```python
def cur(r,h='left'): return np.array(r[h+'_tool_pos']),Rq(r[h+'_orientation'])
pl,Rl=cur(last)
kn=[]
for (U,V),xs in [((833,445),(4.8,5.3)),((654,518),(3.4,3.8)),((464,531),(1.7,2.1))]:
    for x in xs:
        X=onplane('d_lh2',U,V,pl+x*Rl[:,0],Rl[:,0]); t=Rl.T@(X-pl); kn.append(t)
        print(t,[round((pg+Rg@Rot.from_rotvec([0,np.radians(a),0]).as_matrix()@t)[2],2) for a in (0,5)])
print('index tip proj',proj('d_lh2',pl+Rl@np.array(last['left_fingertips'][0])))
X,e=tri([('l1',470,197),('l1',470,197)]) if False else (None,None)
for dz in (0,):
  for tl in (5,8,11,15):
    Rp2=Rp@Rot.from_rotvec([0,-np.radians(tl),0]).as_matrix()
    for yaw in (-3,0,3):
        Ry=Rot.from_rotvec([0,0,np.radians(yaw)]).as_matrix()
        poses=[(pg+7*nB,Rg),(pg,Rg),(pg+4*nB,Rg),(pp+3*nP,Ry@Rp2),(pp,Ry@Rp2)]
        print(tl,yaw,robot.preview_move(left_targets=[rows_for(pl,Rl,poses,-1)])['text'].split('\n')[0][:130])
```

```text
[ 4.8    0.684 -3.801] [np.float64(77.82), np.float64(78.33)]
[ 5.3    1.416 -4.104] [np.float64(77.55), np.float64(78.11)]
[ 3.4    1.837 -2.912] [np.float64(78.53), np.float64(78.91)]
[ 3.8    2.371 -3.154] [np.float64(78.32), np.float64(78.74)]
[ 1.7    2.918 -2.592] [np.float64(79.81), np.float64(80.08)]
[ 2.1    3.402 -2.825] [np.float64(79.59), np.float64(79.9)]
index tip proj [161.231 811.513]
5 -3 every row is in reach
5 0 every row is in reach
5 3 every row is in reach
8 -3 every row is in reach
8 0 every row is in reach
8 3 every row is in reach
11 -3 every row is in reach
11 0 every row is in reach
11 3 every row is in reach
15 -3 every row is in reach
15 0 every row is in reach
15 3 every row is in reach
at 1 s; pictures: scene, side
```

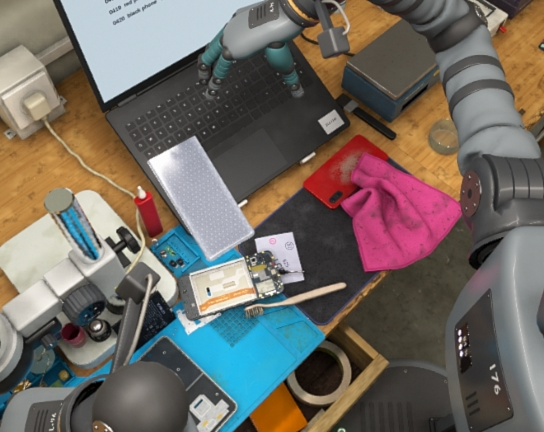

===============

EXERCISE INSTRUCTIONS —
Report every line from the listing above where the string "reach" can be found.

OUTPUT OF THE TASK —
5 -3 every row is in reach
5 0 every row is in reach
5 3 every row is in reach
8 -3 every row is in reach
8 0 every row is in reach
8 3 every row is in reach
11 -3 every row is in reach
11 0 every row is in reach
11 3 every row is in reach
15 -3 every row is in reach
15 0 every row is in reach
15 3 every row is in reach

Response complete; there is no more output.